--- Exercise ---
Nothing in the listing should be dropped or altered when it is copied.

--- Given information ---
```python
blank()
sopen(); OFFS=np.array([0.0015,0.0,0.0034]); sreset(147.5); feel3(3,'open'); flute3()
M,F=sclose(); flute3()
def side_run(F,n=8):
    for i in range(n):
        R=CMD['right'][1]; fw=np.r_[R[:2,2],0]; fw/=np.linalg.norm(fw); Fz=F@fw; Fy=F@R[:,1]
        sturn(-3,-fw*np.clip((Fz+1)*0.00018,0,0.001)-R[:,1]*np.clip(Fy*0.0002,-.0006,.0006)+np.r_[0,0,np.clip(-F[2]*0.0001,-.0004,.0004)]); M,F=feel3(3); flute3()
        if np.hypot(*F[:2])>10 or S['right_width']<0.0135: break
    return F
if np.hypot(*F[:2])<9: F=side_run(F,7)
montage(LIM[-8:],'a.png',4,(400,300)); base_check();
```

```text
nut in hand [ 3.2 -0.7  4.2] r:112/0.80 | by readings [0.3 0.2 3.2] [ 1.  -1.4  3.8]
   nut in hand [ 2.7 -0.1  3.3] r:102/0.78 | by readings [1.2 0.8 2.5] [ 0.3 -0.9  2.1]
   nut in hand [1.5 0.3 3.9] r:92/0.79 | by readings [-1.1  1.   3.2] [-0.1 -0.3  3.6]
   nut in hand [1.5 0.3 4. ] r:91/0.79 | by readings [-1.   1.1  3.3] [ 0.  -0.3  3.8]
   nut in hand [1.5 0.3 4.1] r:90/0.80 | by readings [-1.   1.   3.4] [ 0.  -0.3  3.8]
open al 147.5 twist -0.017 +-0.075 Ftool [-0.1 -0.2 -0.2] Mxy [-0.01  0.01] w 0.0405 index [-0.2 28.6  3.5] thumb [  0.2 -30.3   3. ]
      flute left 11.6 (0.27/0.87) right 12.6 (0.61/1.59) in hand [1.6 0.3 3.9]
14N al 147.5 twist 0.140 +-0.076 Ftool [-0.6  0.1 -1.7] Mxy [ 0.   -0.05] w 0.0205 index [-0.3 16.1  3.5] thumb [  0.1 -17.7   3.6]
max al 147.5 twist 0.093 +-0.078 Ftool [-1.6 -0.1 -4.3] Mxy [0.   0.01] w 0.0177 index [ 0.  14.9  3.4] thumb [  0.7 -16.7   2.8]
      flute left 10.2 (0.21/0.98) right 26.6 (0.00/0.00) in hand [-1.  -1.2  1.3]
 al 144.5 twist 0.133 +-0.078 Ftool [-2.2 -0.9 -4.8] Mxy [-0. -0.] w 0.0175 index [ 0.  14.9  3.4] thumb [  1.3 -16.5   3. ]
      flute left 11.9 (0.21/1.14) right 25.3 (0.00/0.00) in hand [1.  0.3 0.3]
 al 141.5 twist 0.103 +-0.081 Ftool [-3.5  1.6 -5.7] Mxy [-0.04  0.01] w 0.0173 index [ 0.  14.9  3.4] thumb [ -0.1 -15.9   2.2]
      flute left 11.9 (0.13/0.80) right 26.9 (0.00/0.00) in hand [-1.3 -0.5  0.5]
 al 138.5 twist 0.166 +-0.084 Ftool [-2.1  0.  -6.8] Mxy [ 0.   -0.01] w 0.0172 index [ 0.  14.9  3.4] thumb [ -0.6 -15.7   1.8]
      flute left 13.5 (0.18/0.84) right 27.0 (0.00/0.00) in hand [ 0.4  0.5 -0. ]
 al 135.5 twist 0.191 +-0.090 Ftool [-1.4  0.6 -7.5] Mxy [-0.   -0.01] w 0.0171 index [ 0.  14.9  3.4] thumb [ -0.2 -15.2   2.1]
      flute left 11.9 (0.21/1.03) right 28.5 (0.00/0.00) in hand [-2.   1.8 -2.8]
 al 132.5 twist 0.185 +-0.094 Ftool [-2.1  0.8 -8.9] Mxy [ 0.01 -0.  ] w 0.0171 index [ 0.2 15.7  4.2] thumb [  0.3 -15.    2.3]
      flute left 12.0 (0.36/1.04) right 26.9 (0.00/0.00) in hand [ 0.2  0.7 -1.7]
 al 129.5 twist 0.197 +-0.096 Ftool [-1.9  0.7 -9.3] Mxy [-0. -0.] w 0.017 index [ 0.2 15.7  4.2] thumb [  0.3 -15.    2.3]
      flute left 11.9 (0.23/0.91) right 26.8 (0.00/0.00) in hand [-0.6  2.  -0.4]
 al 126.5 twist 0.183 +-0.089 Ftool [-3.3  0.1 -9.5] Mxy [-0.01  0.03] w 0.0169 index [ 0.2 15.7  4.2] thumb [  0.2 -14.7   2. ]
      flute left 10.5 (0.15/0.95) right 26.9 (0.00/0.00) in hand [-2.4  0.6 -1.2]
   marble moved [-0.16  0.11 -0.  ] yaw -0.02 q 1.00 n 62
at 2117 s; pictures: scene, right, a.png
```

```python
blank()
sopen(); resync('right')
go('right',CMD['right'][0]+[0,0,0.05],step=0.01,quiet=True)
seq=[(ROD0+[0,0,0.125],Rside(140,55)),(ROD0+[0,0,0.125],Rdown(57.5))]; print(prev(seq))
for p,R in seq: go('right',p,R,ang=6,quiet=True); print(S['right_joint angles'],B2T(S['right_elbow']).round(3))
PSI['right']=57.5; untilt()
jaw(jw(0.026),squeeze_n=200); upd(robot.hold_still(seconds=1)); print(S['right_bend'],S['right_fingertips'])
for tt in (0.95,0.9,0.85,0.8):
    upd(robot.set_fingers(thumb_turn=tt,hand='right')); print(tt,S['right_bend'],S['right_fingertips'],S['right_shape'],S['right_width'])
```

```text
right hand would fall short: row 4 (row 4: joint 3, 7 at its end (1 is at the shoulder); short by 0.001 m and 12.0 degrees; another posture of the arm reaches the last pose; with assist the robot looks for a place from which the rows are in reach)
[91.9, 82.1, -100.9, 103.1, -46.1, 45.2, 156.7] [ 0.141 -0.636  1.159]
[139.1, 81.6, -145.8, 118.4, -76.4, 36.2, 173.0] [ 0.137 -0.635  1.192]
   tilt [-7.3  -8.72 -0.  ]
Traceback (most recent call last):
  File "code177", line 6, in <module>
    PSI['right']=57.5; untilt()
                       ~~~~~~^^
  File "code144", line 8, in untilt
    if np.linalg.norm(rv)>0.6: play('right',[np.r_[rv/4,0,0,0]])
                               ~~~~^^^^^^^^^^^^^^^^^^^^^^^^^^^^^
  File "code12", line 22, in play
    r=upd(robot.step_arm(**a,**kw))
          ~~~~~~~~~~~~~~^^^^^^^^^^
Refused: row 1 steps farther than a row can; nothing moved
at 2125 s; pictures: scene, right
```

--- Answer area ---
```python
blank()
sopen(); OFFS=np.array([0.0015,0.0,0.0034]); sreset(147.5); feel3(3,'open'); flute3()
M,F=sclose(); flute3()
def side_run(F,n=8):
    for i in range(n):
        R=CMD['right'][1]; fw=np.r_[R[:2,2],0]; fw/=np.linalg.norm(fw); Fz=F@fw; Fy=F@R[:,1]
        sturn(-3,-fw*np.clip((Fz+1)*0.00018,0,0.001)-R[:,1]*np.clip(Fy*0.0002,-.0006,.0006)+np.r_[0,0,np.clip(-F[2]*0.0001,-.0004,.0004)]); M,F=feel3(3); flute3()
        if np.hypot(*F[:2])>10 or S['right_width']<0.0135: break
    return F
if np.hypot(*F[:2])<9: F=side_run(F,7)
montage(LIM[-8:],'a.png',4,(400,300)); base_check();
```

```text
nut in hand [ 3.2 -0.7  4.2] r:112/0.80 | by readings [0.3 0.2 3.2] [ 1.  -1.4  3.8]
   nut in hand [ 2.7 -0.1  3.3] r:102/0.78 | by readings [1.2 0.8 2.5] [ 0.3 -0.9  2.1]
   nut in hand [1.5 0.3 3.9] r:92/0.79 | by readings [-1.1  1.   3.2] [-0.1 -0.3  3.6]
   nut in hand [1.5 0.3 4. ] r:91/0.79 | by readings [-1.   1.1  3.3] [ 0.  -0.3  3.8]
   nut in hand [1.5 0.3 4.1] r:90/0.80 | by readings [-1.   1.   3.4] [ 0.  -0.3  3.8]
open al 147.5 twist -0.017 +-0.075 Ftool [-0.1 -0.2 -0.2] Mxy [-0.01  0.01] w 0.0405 index [-0.2 28.6  3.5] thumb [  0.2 -30.3   3. ]
      flute left 11.6 (0.27/0.87) right 12.6 (0.61/1.59) in hand [1.6 0.3 3.9]
14N al 147.5 twist 0.140 +-0.076 Ftool [-0.6  0.1 -1.7] Mxy [ 0.   -0.05] w 0.0205 index [-0.3 16.1  3.5] thumb [  0.1 -17.7   3.6]
max al 147.5 twist 0.093 +-0.078 Ftool [-1.6 -0.1 -4.3] Mxy [0.   0.01] w 0.0177 index [ 0.  14.9  3.4] thumb [  0.7 -16.7   2.8]
      flute left 10.2 (0.21/0.98) right 26.6 (0.00/0.00) in hand [-1.  -1.2  1.3]
 al 144.5 twist 0.133 +-0.078 Ftool [-2.2 -0.9 -4.8] Mxy [-0. -0.] w 0.0175 index [ 0.  14.9  3.4] thumb [  1.3 -16.5   3. ]
      flute left 11.9 (0.21/1.14) right 25.3 (0.00/0.00) in hand [1.  0.3 0.3]
 al 141.5 twist 0.103 +-0.081 Ftool [-3.5  1.6 -5.7] Mxy [-0.04  0.01] w 0.0173 index [ 0.  14.9  3.4] thumb [ -0.1 -15.9   2.2]
      flute left 11.9 (0.13/0.80) right 26.9 (0.00/0.00) in hand [-1.3 -0.5  0.5]
 al 138.5 twist 0.166 +-0.084 Ftool [-2.1  0.  -6.8] Mxy [ 0.   -0.01] w 0.0172 index [ 0.  14.9  3.4] thumb [ -0.6 -15.7   1.8]
      flute left 13.5 (0.18/0.84) right 27.0 (0.00/0.00) in hand [ 0.4  0.5 -0. ]
 al 135.5 twist 0.191 +-0.090 Ftool [-1.4  0.6 -7.5] Mxy [-0.   -0.01] w 0.0171 index [ 0.  14.9  3.4] thumb [ -0.2 -15.2   2.1]
      flute left 11.9 (0.21/1.03) right 28.5 (0.00/0.00) in hand [-2.   1.8 -2.8]
 al 132.5 twist 0.185 +-0.094 Ftool [-2.1  0.8 -8.9] Mxy [ 0.01 -0.  ] w 0.0171 index [ 0.2 15.7  4.2] thumb [  0.3 -15.    2.3]
      flute left 12.0 (0.36/1.04) right 26.9 (0.00/0.00) in hand [ 0.2  0.7 -1.7]
 al 129.5 twist 0.197 +-0.096 Ftool [-1.9  0.7 -9.3] Mxy [-0. -0.] w 0.017 index [ 0.2 15.7  4.2] thumb [  0.3 -15.    2.3]
      flute left 11.9 (0.23/0.91) right 26.8 (0.00/0.00) in hand [-0.6  2.  -0.4]
 al 126.5 twist 0.183 +-0.089 Ftool [-3.3  0.1 -9.5] Mxy [-0.01  0.03] w 0.0169 index [ 0.2 15.7  4.2] thumb [  0.2 -14.7   2. ]
      flute left 10.5 (0.15/0.95) right 26.9 (0.00/0.00) in hand [-2.4  0.6 -1.2]
   marble moved [-0.16  0.11 -0.  ] yaw -0.02 q 1.00 n 62
at 2117 s; pictures: scene, right, a.png
```

```python
blank()
sopen(); resync('right')
go('right',CMD['right'][0]+[0,0,0.05],step=0.01,quiet=True)
seq=[(ROD0+[0,0,0.125],Rside(140,55)),(ROD0+[0,0,0.125],Rdown(57.5))]; print(prev(seq))
for p,R in seq: go('right',p,R,ang=6,quiet=True); print(S['right_joint angles'],B2T(S['right_elbow']).round(3))
PSI['right']=57.5; untilt()
jaw(jw(0.026),squeeze_n=200); upd(robot.hold_still(seconds=1)); print(S['right_bend'],S['right_fingertips'])
for tt in (0.95,0.9,0.85,0.8):
    upd(robot.set_fingers(thumb_turn=tt,hand='right')); print(tt,S['right_bend'],S['right_fingertips'],S['right_shape'],S['right_width'])
```

```text
right hand would fall short: row 4 (row 4: joint 3, 7 at its end (1 is at the shoulder); short by 0.001 m and 12.0 degrees; another posture of the arm reaches the last pose; with assist the robot looks for a place from which the rows are in reach)
[91.9, 82.1, -100.9, 103.1, -46.1, 45.2, 156.7] [ 0.141 -0.636  1.159]
[139.1, 81.6, -145.8, 118.4, -76.4, 36.2, 173.0] [ 0.137 -0.635  1.192]
   tilt [-7.3  -8.72 -0.  ]
Traceback (most recent call last):
  File "code177", line 6, in <module>
    PSI['right']=57.5; untilt()
                       ~~~~~~^^
  File "code144", line 8, in untilt
    if np.linalg.norm(rv)>0.6: play('right',[np.r_[rv/4,0,0,0]])
                               ~~~~^^^^^^^^^^^^^^^^^^^^^^^^^^^^^
  File "code12", line 22, in play
    r=upd(robot.step_arm(**a,**kw))
          ~~~~~~~~~~~~~~^^^^^^^^^^
Refused: row 1 steps farther than a row can; nothing moved
at 2125 s; pictures: scene, right
```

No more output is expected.